Et pour donner à la rencontre une allure de vraie fête, Soumaïla Coulibaly a triplé la mise sur un boulet de canon à quatre minutes de la pause. Ces deux derniers buts ont été occasionnés par la vivacité de Seydou Kéita, de loin le meilleur joueur des Aigles sur le terrain.

D’ailleurs, c’est Seydoublen qui va exploiter une remise de la tête de Frédéric Oumar Kanouté pour marquer le 4e but des Aigles du Mali. Sans s’avouer vaincus, les Congolais réduisaient le score à la 74e minute par celui-là même qui avait égalisé à la 4e minute : Mouithym Mickalad.

Comme l’espérait le doyen Gaoussou Drabo, le déclic tant attendu a visiblement eu lieu ce dimanche 1er juin 2008 au stade du 26-Mars de Yirimadio. «Ce groupe de joueurs qui est l'un des meilleurs que nous ayons eus tient sans doute là sa dernière chance de se forger un destin qui le transporterait dans deux ans en Afrique du Sud. Et qui satisferait une attente populaire longue de quatre ans »… avait écrit le doyen. Et son appel semble avoir été entendu par Djilla (Mahamadou Diarra) et ses coéquipiers.

Le prologue a été écrit avec le cœur, le talent, la volonté de rachat et l’amour de la patrie. Gageons qu’il en sera ainsi pour tout le reste du parcours des Aigles dans ces éliminatoires Can/Mondial-2010 dont les phases finales auront lieu respectivement en Angola et en Afrique du Sud.

Alphaly

 

L’HOMME DU MATCH

L’étincelant Seydou Kéita

Fidèle à sa réputation, Seydou Kéita dit Seydoublen s’impose de plus en plus comme le métronome incontesté des Aigles du Mali. Dimanche, face aux Diables rouges du Congo-Brazzaville, la nouvelle recrue du FC Barcelone a confirmé tout le bien qu’on pense de lui, en parcourant la pelouse de long en large, en relayeur, en attaquant, en défenseur, mais aussi et surtout en buteur.
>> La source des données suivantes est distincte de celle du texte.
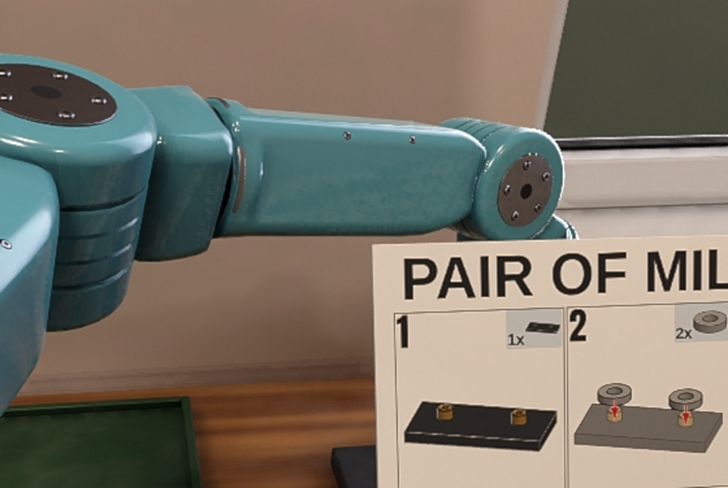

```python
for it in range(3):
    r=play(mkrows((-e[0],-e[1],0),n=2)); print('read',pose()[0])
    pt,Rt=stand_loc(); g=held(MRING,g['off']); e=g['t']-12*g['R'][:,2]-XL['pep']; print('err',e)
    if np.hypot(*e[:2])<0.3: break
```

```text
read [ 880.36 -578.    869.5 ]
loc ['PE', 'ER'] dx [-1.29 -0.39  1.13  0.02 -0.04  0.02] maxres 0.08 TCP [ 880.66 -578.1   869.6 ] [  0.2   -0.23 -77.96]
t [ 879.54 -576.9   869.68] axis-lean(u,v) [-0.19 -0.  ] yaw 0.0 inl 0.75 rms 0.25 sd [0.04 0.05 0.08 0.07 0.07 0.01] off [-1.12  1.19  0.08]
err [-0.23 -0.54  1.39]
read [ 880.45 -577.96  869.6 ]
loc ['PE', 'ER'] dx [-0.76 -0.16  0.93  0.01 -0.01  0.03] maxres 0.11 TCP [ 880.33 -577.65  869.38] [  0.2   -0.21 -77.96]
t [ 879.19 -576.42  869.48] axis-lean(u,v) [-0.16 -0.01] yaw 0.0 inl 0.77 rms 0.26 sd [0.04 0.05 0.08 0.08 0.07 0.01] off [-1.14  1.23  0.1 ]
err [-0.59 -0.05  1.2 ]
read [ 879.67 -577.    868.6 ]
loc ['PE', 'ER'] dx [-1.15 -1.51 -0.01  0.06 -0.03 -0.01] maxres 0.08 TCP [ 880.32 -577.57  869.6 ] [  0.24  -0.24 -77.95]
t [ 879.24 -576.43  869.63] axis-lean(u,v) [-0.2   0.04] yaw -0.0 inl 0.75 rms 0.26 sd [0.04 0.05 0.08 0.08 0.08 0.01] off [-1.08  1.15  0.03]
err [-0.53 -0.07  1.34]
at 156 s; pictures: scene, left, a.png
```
Toutes les actions dangereuses des Aigles portaient sa griffe avec sa force physique séduisante, sa maîtrise et son toucher de balle phénoménal, l’ancien joueur du FC Séville (Espagne) aura été le meilleur des Aigles et de loin le bourreau d’Oscar Ewolo, le capitaine congolais, et ses partenaires. Il n’a fallu que quelques secondes de jeu pour qu’il étale tout son talent en débloquant le tableau d’affichage sur une frappe lumineuse en pleine course au milieu d’une forêt de pieds congolais.
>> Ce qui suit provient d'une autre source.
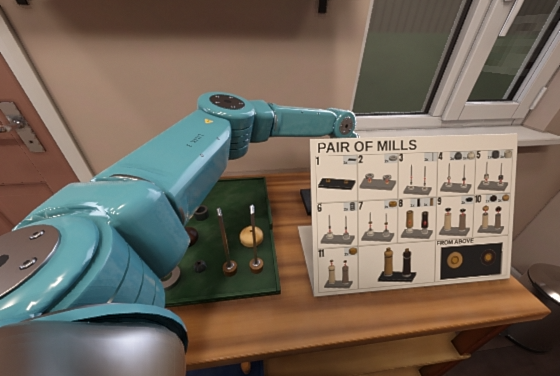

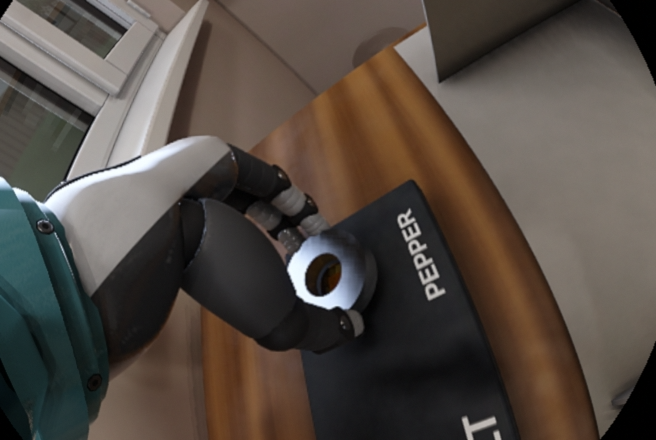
Comme si cela ne lui suffisait pas, Seydoublen, en complicité avec son désormais ex-coéquipier Kanouté, a inscrit le quatrième but du Mali et son doublé personnel. Après avoir amorti le ballon de la poitrine, il a battu le pauvre portier congolais Barrel Mouko.

Sa belle prestation a valu à l’ancien capitaine de Lens tous les honneurs et la standing-ovation du public. Son nom était sur toutes les lèvres à l’intérieur et à l’extérieur du stade. Si les Aigles ont dorénavant un maître à jouer, c’est bien Seydou Kéita, l’homme qui ne ménage aucun effort pour porter haut le flambeau national.